Read The Third Antichrist Online
Authors: Mario Reading
Alexi was beginning to lose his temper. He and Calque rarely saw eye to eye on matters pertaining to Sabir, and their argument over the Wedding of the Dead was only the visible tip of the iceberg. ‘Legal, you say? What is legal? Who is to say what is legal? It is a matter of each person’s opinion. You
payos
always tell us what you think is legal. Then you make it impossible for us to vote unless we have a fixed address. Then you act as if you are turned upside down in surprise when we choose to ignore your laws.’
‘The law is the law, Alexi.’
‘No it’s not. If Damo wants this thing to bring him restfulness, then we will give it to him. When he recovers from his illness of the heart, and we find him a nice Gypsy girl, it won’t stop him from being able to marry her – if he can afford to pay her bride price, that is, and if her father is stupid enough to accept him as a son-in-law.
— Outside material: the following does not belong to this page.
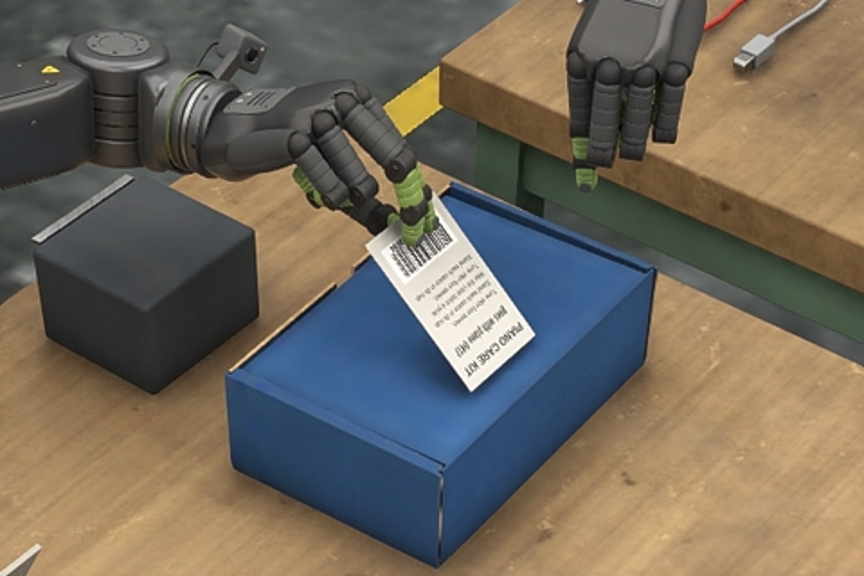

But Damo is rich, and the sight of money makes even the wisest father blind.’ Alexi’s anger had clearly transmogrified into cupidity. ‘This is why I intend to ask him for a further loan. You must help me with this, Captain. He is the baby’s
kirvo
, you know. Which is like a godfather to you
payos
. With the baby coming in the New Year, there will be many expenses. Damo understands his responsibilities in this matter. I am sure he does. Doesn’t he?’
Calque hunched his shoulders towards his ears and grunted. It was pointless arguing with Alexi. The man had about as much interest in rational discussion as a Rottweiler.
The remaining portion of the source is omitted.